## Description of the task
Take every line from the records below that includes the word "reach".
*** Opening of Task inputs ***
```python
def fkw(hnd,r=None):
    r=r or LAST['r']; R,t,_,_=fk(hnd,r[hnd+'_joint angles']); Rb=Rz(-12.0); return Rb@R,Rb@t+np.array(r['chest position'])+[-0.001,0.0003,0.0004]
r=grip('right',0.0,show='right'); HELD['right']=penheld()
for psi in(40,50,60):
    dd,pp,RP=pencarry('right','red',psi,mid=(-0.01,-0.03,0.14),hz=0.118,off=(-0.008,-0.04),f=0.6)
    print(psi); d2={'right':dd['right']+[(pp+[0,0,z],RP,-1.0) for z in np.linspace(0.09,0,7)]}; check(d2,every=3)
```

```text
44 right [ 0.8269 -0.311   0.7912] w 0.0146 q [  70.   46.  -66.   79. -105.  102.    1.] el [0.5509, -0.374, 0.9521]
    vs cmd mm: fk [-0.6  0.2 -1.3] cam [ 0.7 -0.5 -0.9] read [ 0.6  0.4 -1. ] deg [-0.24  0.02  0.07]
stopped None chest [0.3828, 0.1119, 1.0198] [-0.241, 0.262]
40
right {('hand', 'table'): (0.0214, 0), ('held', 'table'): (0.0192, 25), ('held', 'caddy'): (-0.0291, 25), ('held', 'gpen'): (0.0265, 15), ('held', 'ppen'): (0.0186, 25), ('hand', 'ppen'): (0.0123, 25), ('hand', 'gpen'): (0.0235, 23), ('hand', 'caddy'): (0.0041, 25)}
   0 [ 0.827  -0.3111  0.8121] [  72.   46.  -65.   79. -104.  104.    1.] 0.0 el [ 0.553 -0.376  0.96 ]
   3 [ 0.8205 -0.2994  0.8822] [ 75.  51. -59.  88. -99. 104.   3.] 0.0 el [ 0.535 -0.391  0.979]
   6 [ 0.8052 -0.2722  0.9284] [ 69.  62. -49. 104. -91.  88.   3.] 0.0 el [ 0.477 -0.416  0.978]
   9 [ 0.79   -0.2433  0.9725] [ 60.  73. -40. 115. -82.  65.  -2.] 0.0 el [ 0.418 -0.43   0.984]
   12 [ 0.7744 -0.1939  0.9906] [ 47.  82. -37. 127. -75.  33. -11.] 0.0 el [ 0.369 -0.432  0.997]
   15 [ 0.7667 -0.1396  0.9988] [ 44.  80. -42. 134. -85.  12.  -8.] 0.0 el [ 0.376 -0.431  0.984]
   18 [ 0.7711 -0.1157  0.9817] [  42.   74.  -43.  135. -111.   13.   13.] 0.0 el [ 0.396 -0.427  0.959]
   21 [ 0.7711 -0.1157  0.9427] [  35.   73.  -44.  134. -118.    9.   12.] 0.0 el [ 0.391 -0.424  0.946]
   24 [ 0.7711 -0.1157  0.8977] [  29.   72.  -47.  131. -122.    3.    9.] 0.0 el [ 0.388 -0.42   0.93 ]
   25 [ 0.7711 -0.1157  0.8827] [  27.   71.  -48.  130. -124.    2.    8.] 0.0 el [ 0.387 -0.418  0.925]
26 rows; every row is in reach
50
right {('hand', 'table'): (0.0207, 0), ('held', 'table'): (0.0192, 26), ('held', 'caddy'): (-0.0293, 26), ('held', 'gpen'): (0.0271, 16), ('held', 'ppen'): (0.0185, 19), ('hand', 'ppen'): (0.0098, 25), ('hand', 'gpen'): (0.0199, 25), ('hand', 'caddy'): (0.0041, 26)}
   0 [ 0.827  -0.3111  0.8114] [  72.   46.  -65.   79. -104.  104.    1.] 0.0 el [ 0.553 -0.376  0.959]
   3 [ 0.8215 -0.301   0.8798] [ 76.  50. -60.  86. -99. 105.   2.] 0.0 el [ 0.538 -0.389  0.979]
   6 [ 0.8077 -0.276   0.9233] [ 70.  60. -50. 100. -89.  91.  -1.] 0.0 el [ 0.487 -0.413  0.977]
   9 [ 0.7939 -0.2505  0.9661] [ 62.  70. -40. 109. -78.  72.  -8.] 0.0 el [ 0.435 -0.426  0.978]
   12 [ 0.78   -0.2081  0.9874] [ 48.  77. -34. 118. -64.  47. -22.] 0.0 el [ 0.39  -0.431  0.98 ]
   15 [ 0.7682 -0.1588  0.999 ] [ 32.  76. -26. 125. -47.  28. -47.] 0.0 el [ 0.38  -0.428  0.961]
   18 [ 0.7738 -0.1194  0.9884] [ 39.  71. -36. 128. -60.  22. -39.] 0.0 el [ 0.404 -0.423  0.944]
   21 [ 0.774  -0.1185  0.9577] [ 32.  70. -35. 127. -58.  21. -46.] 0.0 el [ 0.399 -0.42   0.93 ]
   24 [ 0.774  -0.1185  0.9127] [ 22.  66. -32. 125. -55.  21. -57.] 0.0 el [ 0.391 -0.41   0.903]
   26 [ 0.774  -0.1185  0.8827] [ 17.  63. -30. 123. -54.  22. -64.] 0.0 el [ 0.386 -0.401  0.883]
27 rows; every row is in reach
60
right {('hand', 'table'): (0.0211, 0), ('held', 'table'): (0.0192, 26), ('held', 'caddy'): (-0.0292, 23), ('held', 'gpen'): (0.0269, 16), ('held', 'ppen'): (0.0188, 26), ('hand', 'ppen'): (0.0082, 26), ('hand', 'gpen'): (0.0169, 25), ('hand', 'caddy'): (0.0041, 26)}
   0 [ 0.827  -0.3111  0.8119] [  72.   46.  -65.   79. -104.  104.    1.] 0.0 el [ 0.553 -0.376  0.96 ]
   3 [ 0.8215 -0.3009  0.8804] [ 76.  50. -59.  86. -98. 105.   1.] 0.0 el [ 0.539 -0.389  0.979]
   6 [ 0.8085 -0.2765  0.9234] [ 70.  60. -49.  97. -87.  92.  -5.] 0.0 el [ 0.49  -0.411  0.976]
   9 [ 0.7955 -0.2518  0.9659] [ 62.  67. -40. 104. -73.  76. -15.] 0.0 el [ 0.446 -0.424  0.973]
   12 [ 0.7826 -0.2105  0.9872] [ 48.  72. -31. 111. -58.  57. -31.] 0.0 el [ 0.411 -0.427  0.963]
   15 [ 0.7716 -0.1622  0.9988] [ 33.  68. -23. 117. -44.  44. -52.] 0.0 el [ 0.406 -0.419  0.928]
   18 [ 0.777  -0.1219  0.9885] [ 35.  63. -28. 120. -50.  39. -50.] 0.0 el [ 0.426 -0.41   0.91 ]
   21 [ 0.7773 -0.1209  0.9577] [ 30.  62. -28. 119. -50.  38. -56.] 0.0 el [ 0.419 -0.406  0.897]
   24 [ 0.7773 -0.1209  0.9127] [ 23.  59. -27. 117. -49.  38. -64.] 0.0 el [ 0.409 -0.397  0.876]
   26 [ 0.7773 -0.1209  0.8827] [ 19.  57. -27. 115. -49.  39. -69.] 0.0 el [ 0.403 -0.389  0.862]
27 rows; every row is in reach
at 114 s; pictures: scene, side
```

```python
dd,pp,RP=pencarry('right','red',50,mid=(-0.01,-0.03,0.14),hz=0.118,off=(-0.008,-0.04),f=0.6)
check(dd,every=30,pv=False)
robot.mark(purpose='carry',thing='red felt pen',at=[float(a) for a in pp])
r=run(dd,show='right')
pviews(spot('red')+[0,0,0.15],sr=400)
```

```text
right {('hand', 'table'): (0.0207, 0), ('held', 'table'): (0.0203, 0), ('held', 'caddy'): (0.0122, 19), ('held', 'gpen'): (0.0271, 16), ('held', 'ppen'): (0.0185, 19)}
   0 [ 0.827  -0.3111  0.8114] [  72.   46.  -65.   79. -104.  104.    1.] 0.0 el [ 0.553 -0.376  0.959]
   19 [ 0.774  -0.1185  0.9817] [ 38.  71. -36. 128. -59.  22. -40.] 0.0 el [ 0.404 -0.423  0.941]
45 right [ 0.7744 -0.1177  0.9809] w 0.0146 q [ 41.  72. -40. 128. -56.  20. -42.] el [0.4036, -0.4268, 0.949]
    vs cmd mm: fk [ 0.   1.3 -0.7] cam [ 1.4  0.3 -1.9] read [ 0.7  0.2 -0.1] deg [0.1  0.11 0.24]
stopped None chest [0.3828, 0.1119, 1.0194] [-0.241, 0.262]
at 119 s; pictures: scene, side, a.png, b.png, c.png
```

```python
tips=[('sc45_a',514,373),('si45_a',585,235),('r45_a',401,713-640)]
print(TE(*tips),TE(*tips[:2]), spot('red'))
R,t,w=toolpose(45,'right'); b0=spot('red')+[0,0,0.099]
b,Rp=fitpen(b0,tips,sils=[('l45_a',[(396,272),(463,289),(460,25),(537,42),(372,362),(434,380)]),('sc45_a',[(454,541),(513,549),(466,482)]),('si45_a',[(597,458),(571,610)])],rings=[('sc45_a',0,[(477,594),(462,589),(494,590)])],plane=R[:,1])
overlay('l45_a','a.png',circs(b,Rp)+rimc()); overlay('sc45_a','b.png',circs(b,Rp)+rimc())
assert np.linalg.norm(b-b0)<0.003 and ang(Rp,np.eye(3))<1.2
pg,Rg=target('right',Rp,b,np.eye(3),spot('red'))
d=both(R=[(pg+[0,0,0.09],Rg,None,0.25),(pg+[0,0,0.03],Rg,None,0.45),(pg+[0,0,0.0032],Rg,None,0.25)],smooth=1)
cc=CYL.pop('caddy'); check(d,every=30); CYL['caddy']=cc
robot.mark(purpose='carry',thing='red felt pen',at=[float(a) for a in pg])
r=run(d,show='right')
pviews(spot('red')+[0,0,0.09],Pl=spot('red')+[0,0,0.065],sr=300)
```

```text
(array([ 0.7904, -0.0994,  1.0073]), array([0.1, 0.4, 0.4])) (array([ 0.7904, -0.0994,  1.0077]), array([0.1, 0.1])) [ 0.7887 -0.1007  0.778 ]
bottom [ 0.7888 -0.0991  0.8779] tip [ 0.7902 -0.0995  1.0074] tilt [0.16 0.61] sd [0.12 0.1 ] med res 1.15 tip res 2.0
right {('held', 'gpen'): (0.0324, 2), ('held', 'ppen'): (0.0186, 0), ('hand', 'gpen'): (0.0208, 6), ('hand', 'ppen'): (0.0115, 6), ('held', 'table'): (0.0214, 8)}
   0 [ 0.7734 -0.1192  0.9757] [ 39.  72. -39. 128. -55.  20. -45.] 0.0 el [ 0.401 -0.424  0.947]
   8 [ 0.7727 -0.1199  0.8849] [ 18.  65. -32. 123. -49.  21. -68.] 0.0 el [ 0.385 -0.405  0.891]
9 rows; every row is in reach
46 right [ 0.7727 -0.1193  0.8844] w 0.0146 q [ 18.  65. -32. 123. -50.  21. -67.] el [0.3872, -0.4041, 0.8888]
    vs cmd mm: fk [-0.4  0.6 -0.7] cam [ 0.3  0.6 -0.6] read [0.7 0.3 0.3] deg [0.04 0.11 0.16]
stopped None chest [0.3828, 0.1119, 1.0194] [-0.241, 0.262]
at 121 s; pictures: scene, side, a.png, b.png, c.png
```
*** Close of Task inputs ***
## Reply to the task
26 rows; every row is in reach
27 rows; every row is in reach
27 rows; every row is in reach
9 rows; every row is in reach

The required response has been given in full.